As Defendants observe, “Plaintiff’s cause of action for Violation of Civil Rights has no reference to any statute or case law. Based on the allegations contained within the FAC, the only statute implicated is 42 U.S.C. Section 1985, as it is cited in Plaintiff’s cause of action of conspiracy to interfere with civil rights.” (Dem. 23:26–28.) Defendants further argue that “Plaintiff has merely made conclusory allegations that a conspiracy existed and has failed to plead facts in support of her claim.” (Id. at 24:11–12.)

 

Plaintiff argues in opposition that “directing defendant Fermelia to sign a declaration known to be Perjury and other actions that may rise to the intimidation for personal gain to interfere with due administration of justice, does in fact violate Civil rights and constitute a conspiracy.” (Pl.’s Opp. 7:15–17.) However, the Court notes that Plaintiff fails to cite to any legal authority supporting this contention.
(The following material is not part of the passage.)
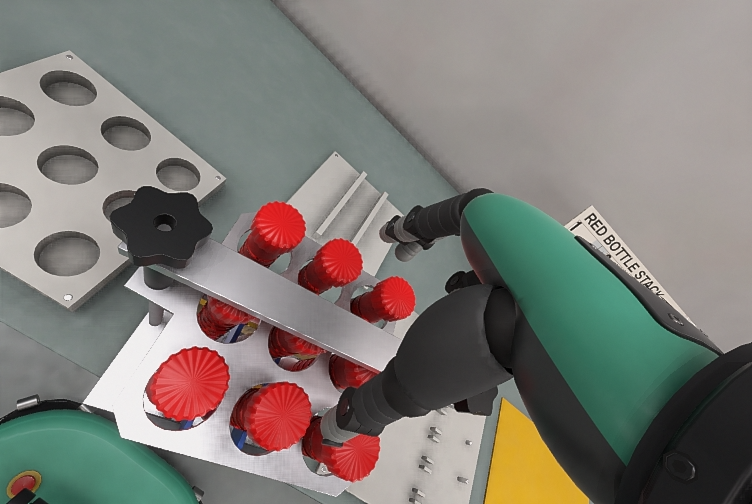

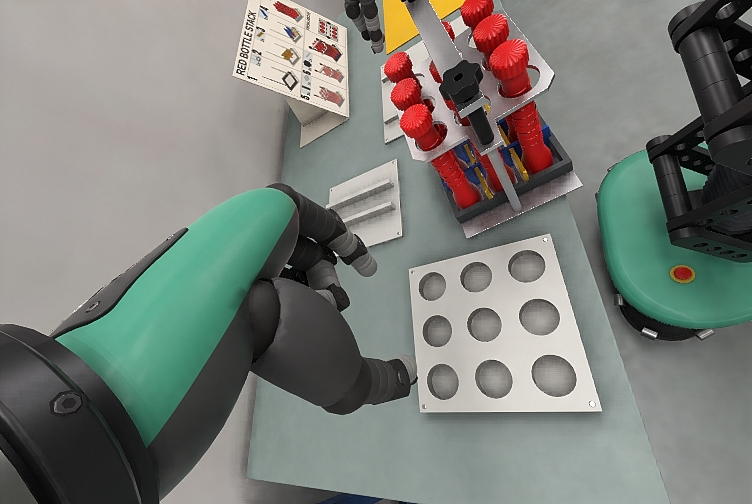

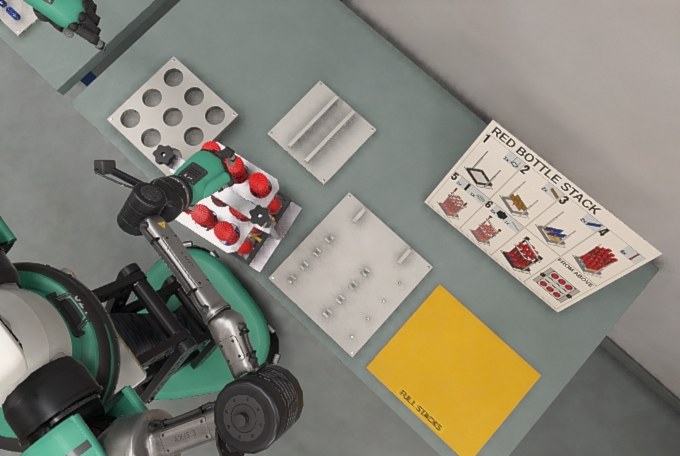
Furthermore, the Court agrees with Defendants that the FAC is uncertain as to which civil or Constitutional rights Defendants allegedly violated, or what acts or omissions constituted any such violations.

 

Based on the foregoing, the Court finds that Plaintiff has not alleged facts sufficient to constitute a cause of action for Violation of Civil and Constitutional Rights or Conspiracy to Interfere with Civil Rights. Accordingly, the demurrer is sustained against Plaintiff’s sixth and seventh causes of action.

 

H.    Leave to Amend

 

Where a demurrer is sustained, leave to amend must be allowed where there is a reasonable possibility of successful amendment. (Goodman v. Kennedy (1976) 18 Cal.3d 335, 348.) The burden is on the plaintiff to show the court that a pleading can be amended successfully. (Id.; Lewis v. YouTube, LLC (2015) 244 Cal.App.4th 118, 226.) However, “[i]f there is any reasonable possibility that the plaintiff can state a good cause of action, it is error to sustain a demurrer without leave to amend.” (Youngman v. Nevada Irrigation Dist. (1969) 70 Cal.2d 240, 245).¿

 

Here, the Court notes that this is the first demurrer heard in this action, and Plaintiff explicitly seeks leave to amend her FAC “if for any reason the court finds that any cause of action is deficient.” (Pl.’s Opp. 8:7–9.) Accordingly, under the Court’s liberal policy of granting leave to amend, the Court grants Plaintiff 30 days leave to amend the complaint to cure the defects set forth above.

 

Plaintiff is cautioned that to the extent that she intends to amend the FAC to allege any wrongdoing within the scope of the underlying case (LASC Case No. 20STCV36767) her claims are barred by the litigation privilege set forth by Civil Code section 47, and this Court also lacks any jurisdiction to disturb Judge Long’s rulings in the underlying action. Plaintiff is therefore cautioned that “following an order sustaining a demurrer … with leave to amend, the plaintiff may amend his or her complaint only as authorized by the court’s order. … The plaintiff may not amend the complaint to add a new cause of action without having obtained permission to do so, unless the new cause of action is within the scope of the order granting leave to amend.” (Zakk v. Diesel (2019) 33 Cal.App.5th 431, 456.)

 

CONCLUSION 

 

The demurrer is sustained with 30 days leave to amend.